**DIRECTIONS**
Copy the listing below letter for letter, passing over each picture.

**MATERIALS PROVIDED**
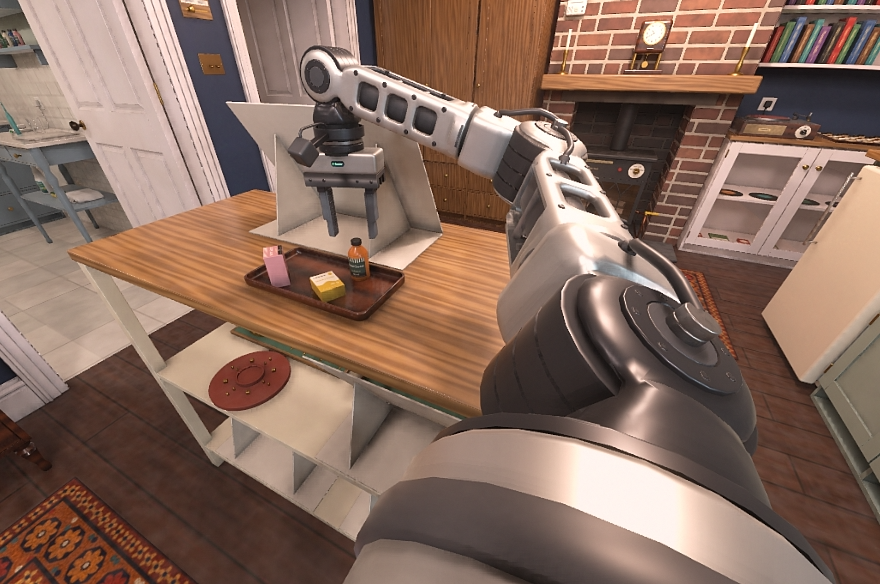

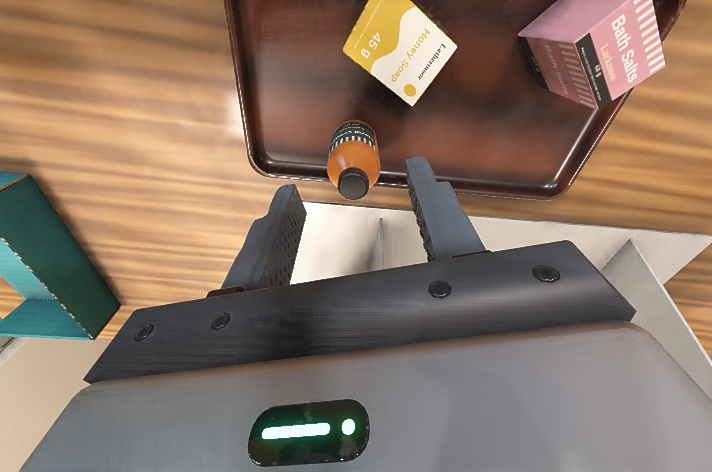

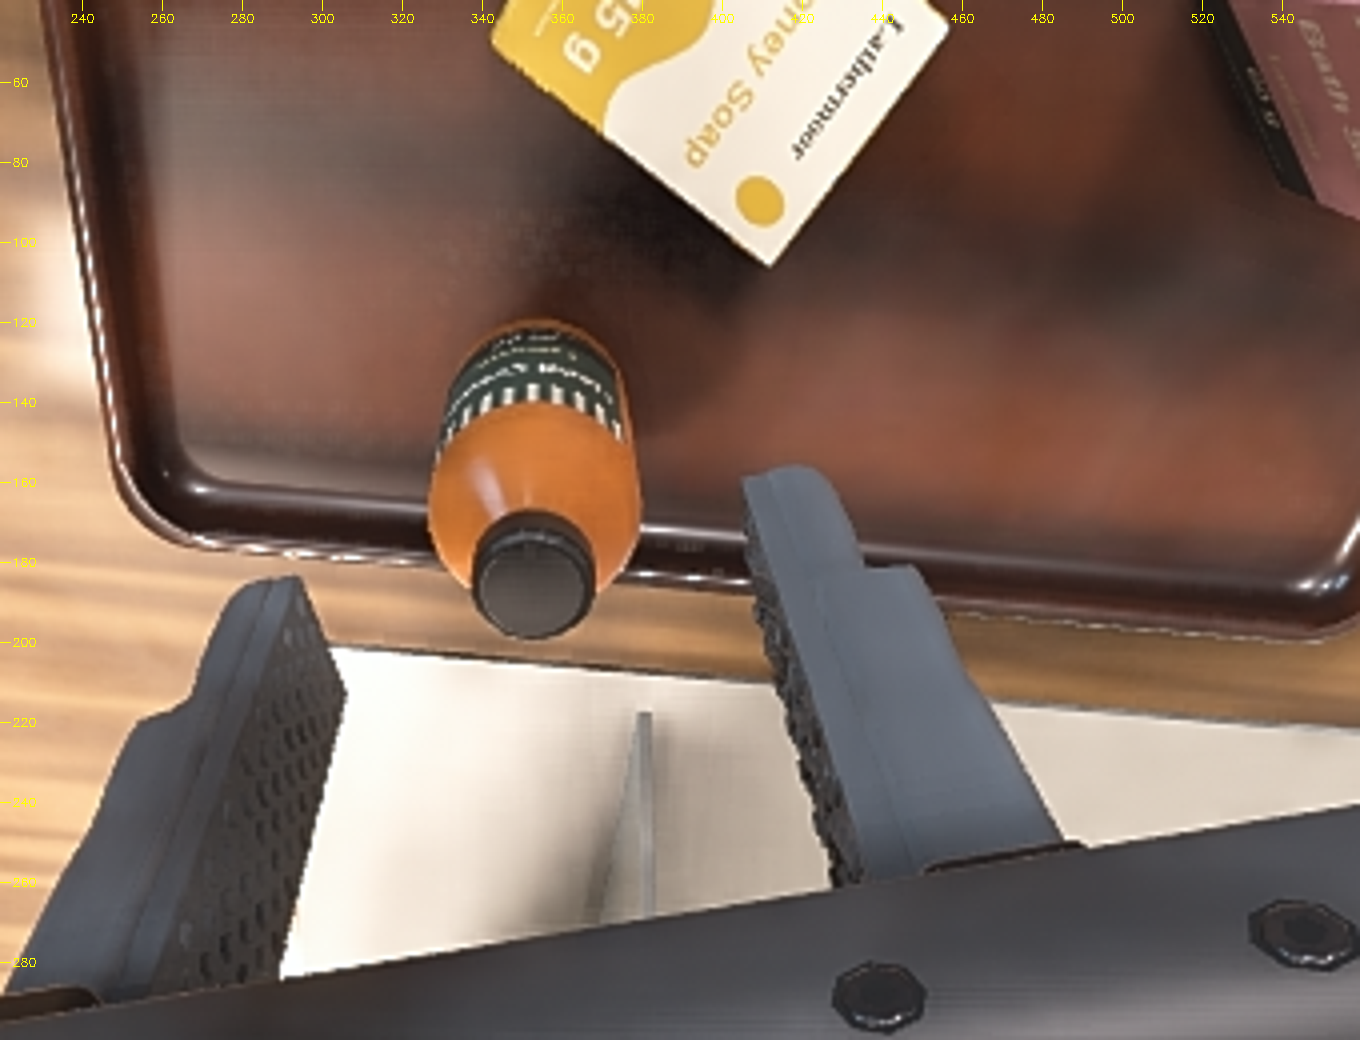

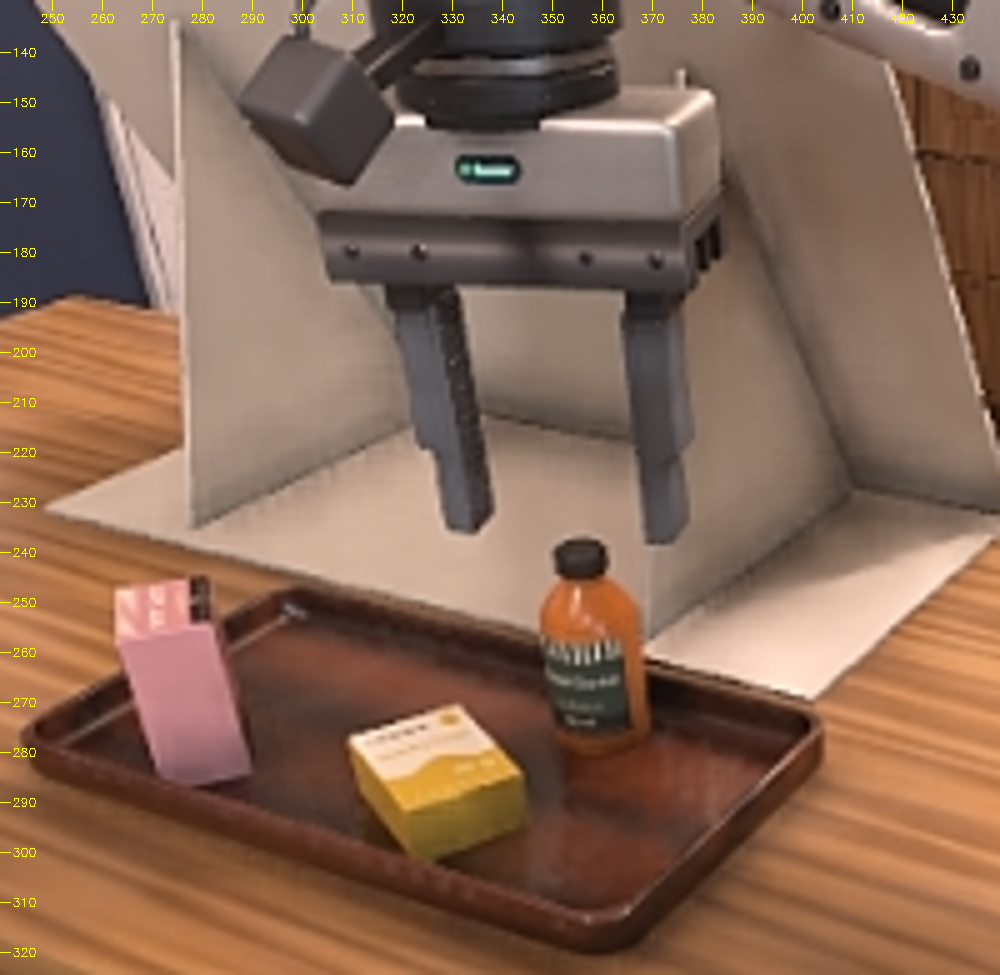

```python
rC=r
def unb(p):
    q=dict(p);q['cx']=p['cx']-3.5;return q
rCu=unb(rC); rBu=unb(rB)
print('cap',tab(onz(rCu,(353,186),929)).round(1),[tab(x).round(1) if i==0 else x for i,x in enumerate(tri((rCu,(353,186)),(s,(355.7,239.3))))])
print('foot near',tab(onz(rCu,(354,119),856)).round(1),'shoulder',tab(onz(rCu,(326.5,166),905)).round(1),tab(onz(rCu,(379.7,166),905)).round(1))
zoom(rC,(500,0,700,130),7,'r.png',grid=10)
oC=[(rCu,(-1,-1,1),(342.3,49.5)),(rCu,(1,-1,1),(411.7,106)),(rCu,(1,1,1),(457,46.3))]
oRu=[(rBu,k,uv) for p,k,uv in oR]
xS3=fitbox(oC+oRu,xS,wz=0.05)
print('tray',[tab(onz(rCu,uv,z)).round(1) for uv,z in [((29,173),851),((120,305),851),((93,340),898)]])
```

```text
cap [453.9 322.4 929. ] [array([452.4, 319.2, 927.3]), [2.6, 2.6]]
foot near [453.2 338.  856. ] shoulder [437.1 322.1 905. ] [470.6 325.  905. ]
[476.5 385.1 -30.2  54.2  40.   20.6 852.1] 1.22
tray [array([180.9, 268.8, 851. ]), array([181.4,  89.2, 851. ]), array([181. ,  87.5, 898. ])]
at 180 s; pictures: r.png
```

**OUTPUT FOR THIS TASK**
```python
rC=r
def unb(p):
    q=dict(p);q['cx']=p['cx']-3.5;return q
rCu=unb(rC); rBu=unb(rB)
print('cap',tab(onz(rCu,(353,186),929)).round(1),[tab(x).round(1) if i==0 else x for i,x in enumerate(tri((rCu,(353,186)),(s,(355.7,239.3))))])
print('foot near',tab(onz(rCu,(354,119),856)).round(1),'shoulder',tab(onz(rCu,(326.5,166),905)).round(1),tab(onz(rCu,(379.7,166),905)).round(1))
zoom(rC,(500,0,700,130),7,'r.png',grid=10)
oC=[(rCu,(-1,-1,1),(342.3,49.5)),(rCu,(1,-1,1),(411.7,106)),(rCu,(1,1,1),(457,46.3))]
oRu=[(rBu,k,uv) for p,k,uv in oR]
xS3=fitbox(oC+oRu,xS,wz=0.05)
print('tray',[tab(onz(rCu,uv,z)).round(1) for uv,z in [((29,173),851),((120,305),851),((93,340),898)]])
```

```text
cap [453.9 322.4 929. ] [array([452.4, 319.2, 927.3]), [2.6, 2.6]]
foot near [453.2 338.  856. ] shoulder [437.1 322.1 905. ] [470.6 325.  905. ]
[476.5 385.1 -30.2  54.2  40.   20.6 852.1] 1.22
tray [array([180.9, 268.8, 851. ]), array([181.4,  89.2, 851. ]), array([181. ,  87.5, 898. ])]
at 180 s; pictures: r.png
```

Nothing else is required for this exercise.